SCHWARTZ: So where we see the starkest gender differences are for homicide, rape, robbery, those sorts of major felony types of violence.  

That’s Jennifer Schwartz. She’s a sociologist at Washington State University.

SCHWARTZ: And I study gender and crime. Mainly I’m interested in why females offend. Why they don’t offend. If they’ve changed the types or amount of offending they do.

All right, then how much offending do women do?

SCHWARTZ: If you look at all different types of crime that the police enforce, 75 to 80 percent of those offenders are male.

LEVITT: There are only two crimes in the United States today for which women get arrested more than men.

Steve Levitt is my Freakonomics friend and co-author.

LEVITT: One of those is prostitution. And it turns on the other is being a runaway, that if you’re a juvenile and you run away from home, you can get arrested for that, and it turns out girls get arrested more than boys for running away from home. Other than that, men run the table on women when it comes to crime.

For Jennifer Schwartz, the idea of thinking about women and crime was a natural outgrowth of thinking about the feminist movement.

SCHWARTZ: I think the hook for me was, you know, taking the common-sense, or what seemed like common-sense, that as women gained more freedoms and as women had more access to opportunities that they would engage in more crime. And that seemed to be what the common-sense notion was, but once I started looking at the data it seemed the opposite was true, or at least there was no support for this idea that women’s liberation would increase their offending.
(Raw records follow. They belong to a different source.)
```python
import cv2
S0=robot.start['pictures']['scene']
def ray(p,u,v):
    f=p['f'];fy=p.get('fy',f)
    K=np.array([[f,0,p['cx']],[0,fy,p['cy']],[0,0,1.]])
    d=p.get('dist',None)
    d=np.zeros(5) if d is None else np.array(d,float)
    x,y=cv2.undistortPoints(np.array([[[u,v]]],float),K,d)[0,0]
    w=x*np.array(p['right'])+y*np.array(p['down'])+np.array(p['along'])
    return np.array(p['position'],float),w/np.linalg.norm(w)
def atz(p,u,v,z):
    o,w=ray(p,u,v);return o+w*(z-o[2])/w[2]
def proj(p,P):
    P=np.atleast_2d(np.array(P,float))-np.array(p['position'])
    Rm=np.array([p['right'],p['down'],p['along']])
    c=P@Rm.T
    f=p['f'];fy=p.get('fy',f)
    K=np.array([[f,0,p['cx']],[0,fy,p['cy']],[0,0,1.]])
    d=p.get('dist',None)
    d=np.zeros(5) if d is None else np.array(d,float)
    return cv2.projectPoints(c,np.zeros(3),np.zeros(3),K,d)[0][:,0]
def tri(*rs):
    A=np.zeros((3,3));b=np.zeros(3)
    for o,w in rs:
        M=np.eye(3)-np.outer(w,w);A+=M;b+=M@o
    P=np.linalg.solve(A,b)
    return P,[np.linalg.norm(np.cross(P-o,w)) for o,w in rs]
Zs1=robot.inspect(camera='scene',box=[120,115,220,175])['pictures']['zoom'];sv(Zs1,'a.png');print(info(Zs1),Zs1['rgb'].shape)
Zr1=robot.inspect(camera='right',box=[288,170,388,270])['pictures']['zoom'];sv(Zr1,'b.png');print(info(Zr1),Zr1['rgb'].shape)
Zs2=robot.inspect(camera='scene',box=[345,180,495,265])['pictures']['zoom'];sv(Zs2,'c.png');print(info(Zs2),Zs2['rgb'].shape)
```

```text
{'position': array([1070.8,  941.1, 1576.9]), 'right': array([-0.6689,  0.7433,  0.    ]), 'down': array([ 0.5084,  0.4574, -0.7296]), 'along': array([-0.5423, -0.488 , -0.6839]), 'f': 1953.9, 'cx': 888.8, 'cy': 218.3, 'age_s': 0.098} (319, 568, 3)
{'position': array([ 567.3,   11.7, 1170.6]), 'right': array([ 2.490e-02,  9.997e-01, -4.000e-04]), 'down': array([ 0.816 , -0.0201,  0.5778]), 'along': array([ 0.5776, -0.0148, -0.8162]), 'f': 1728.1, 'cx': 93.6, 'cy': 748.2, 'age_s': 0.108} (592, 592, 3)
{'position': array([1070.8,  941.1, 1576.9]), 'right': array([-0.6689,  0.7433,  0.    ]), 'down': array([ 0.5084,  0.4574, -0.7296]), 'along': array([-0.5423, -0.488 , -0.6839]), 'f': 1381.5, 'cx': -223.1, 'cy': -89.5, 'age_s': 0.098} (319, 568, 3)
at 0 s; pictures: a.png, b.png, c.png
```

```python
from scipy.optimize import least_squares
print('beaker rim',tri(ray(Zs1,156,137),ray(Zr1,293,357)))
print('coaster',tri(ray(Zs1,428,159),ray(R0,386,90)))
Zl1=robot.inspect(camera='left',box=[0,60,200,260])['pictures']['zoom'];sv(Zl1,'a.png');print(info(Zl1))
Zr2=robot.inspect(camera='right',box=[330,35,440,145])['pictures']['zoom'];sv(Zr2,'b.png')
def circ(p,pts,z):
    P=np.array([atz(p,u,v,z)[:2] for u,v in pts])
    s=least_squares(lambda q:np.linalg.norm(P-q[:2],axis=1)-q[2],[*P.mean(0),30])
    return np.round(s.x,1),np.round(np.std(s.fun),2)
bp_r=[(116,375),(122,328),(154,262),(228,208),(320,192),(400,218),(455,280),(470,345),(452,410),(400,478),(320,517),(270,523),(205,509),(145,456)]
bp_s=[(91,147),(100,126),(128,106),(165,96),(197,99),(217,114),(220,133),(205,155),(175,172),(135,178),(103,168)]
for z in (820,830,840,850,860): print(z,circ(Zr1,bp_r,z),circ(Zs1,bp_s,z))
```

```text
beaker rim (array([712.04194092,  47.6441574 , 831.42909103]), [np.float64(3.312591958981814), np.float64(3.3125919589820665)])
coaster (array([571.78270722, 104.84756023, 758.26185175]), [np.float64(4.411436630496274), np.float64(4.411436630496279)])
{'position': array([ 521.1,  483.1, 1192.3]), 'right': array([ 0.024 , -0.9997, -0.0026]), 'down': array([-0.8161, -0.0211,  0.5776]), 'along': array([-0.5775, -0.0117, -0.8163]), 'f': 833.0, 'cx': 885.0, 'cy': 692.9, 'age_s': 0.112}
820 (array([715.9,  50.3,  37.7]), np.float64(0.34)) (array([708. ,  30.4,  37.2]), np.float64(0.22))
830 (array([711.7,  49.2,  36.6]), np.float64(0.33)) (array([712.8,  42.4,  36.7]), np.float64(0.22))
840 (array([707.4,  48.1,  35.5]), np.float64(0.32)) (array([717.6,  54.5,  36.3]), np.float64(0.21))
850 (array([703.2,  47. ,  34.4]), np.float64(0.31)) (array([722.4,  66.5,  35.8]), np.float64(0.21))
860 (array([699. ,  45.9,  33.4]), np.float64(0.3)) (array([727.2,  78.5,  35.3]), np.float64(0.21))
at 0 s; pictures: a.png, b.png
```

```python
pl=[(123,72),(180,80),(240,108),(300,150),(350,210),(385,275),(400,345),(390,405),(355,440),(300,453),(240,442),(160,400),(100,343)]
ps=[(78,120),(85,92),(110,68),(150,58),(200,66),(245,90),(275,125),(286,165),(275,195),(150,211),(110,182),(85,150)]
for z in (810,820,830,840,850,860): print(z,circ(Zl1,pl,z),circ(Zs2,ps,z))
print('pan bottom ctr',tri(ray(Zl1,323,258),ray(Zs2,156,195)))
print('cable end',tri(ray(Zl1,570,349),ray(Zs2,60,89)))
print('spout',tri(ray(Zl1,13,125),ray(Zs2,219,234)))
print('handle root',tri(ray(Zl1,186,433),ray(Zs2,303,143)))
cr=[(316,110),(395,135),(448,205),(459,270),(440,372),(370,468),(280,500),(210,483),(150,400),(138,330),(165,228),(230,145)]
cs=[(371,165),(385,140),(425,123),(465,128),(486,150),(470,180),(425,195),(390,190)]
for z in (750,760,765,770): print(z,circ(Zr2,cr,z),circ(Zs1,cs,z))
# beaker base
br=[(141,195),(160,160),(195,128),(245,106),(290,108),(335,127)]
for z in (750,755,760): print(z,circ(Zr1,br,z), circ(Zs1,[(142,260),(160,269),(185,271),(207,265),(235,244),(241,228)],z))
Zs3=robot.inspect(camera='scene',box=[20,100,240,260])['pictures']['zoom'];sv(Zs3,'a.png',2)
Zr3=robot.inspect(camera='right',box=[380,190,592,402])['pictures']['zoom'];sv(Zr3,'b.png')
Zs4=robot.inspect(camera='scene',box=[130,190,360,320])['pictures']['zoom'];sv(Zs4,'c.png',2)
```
And so I think that sort of puzzle made me want to know—Well, why women are offending in the first place and why aren’t they offending any more given that we think women have come so far and have so many opportunities what’s holding them back from offending if they are making gains in other avenues in legitimate work, why aren’t they making gains in the underworld, I guess. So that was the hook for me, trying to figure out that puzzle of why aren’t women offending more given that their status in society has, you know, bettered for the most part.

DUBNER: Now, to be fair, women have started committing some crimes more often. Forgery, embezzlement, even auto theft, a little. But compared to men, their rates are still very low.

SCHWARTZ: I know, I have a little bit of mixed feelings because that, you know, when I think about it I say I’m not rooting for women to become more criminal or have more criminal opportunities. I guess it’s just another form, or another context in which women are blocked from, you know, achieving at high levels. But, you know, it’s a, it’s sort of a difficult thing to unpackage, I guess.

It may be difficult to unpackage but let’s be clear: it’s a good thing that women, having closed a lot of gender gaps over the past few decades, aren’t rushing to close the crime gap. There are other gaps that one might hope will be preserved or, better yet, closed but in the other direction. Men should aspire to get to where women already are. Did you know, for instance, that a man is much less likely than a woman to do you a favor? Men are much worse at washing their hands, which, if you’re thinking about a hospital setting, in particular, can be bad news. There’s also research showing that men, if you ask them a question, are thoroughly incapable of simply saying “I don’t know” even if in fact they don’t know the answer. Now, why is that? Let me betray my gender here for a moment and simply say this: I don’t know.